A pesar de las diferencias, primó la sabiduría al poner la causa emancipadora por encima de los criterios divergentes y lograr la unidad de todas las fuerzas que la respaldaban; por lo cual, exactamente seie meses después del comienzo de la Guerra Grande, se escogió como sitio para el cónclave a Guáimaro, poblado de Camagüey cercano al límite con Oriente.

Estructurada en 29 apartados, entre los asuntos aprobados estuvo la constitución de un gobierno de forma republicana, adoptando la clásica división de poderes en legislativo, ejecutivo y judicial.

Además, se proclamó el objetivo emancipador y antiesclavista del proceso, y fue creada una Cámara de Representantes, que detentaría el poder político, así como el cargo de Presidente de la República en Armas como el poder ejecutivo, con lo cual se dotó al estado de instituciones de dimensión nacional.                      

La proyección de nuestra primera Carta Magna, no solo estableció sus vínculos con ese estado de la nación, y un elemento significativo resultó la limitación que se estableció a la Cámara de Representantes para suprimir las libertades de culto, imprenta, reunión pacífica y enseñanza, reconociendo por vez primera los derechos civiles y las garantías constitucionales a todos los ciudadanos cubanos.

De igual forma, se pronunció en materia de contribuciones, empréstitos públicos y ratificación de los tratados, declaración y conclusión de la guerra, mientras que por decisión de la Asamblea quedó la Isla dividida en cuatro Estados: Oriente, Centro, Las Villas y Occidente, con facultades para enviar a la Cámara igual representación.

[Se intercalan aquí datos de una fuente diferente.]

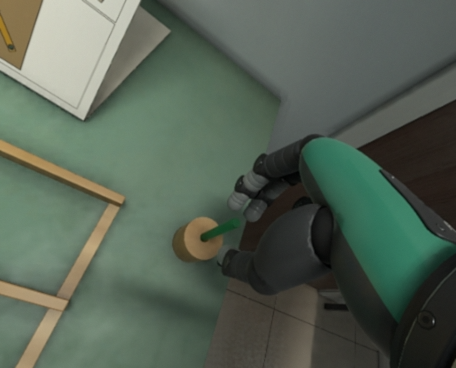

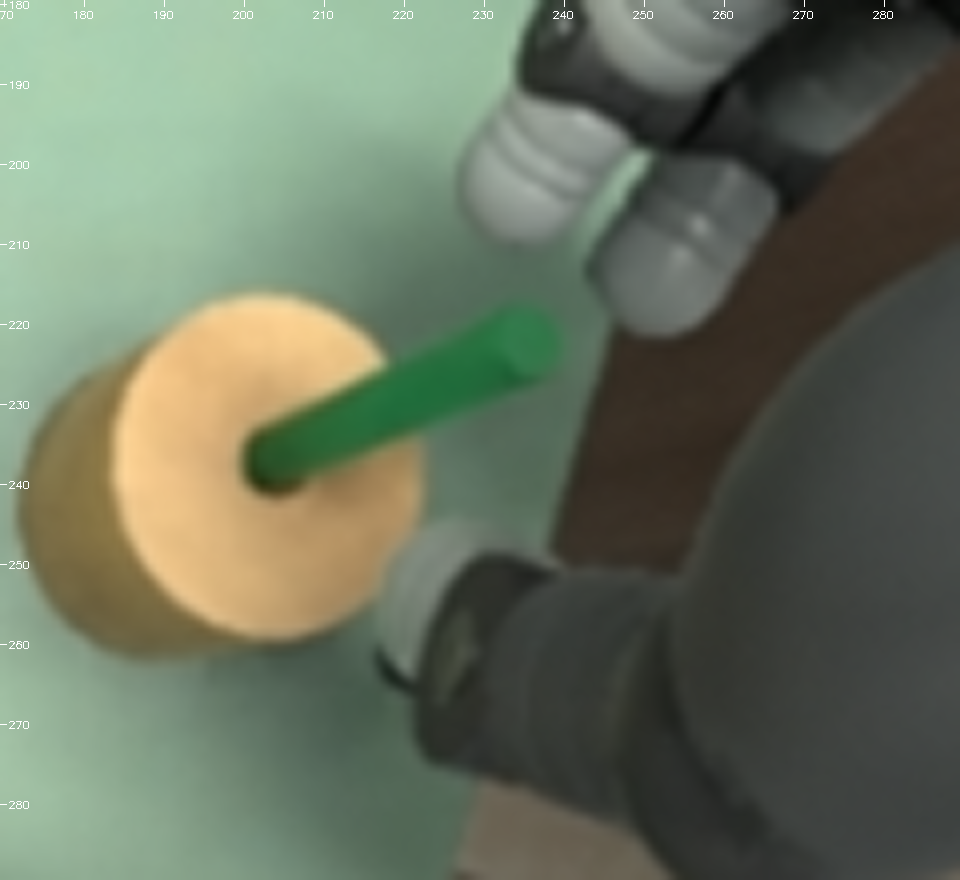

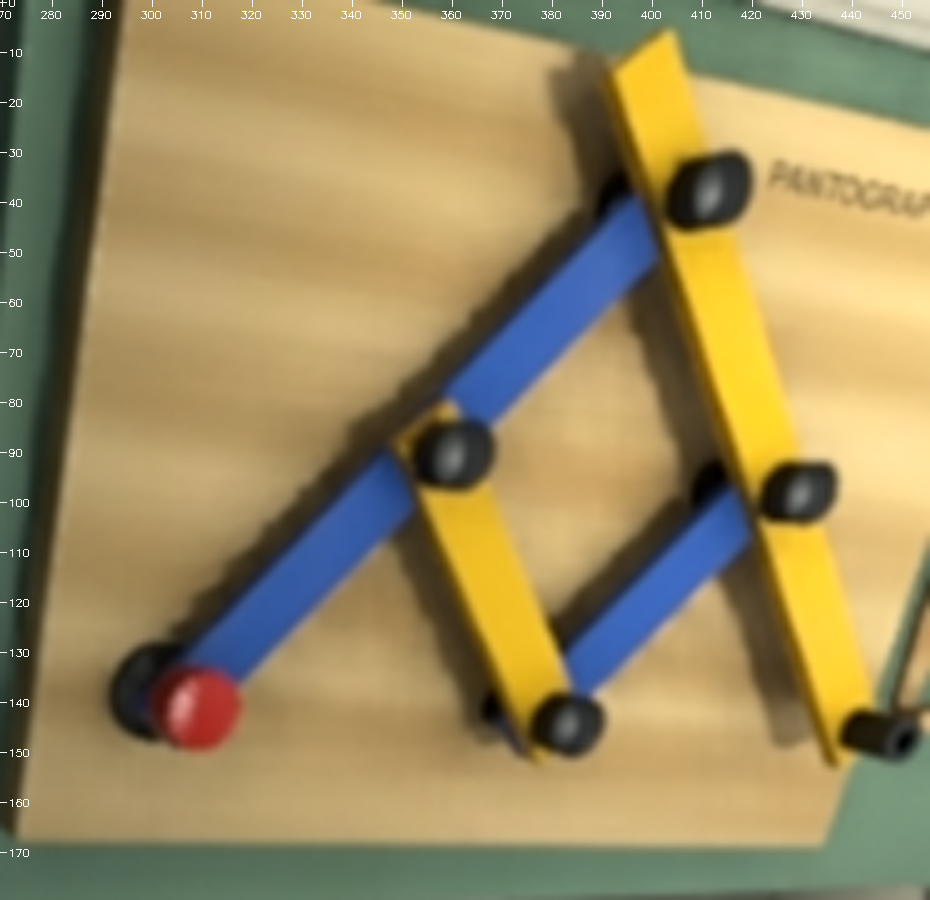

La de Guáimaro, como las otras constituciones nacidas en el fragor de los combates por la independencia, expresaron los niveles más altos de la cultura jurídica, social y política de la patria.

Incluso con sus limitaciones, ella dotó de un Estado de Derecho a esta nación que emergía, que podía reclamar su reconocimiento internacional y movilizar el apoyo de otros países para la lucha que, en combate cruel y desigual, libraba el pueblo cubano.

De ahí que estén presentes en el espíritu actual del país sus concepciones libertarias y democráticas, convirtiendo a aquel cónclave del 10 de abril de 1869 en la semilla de la República de Cuba.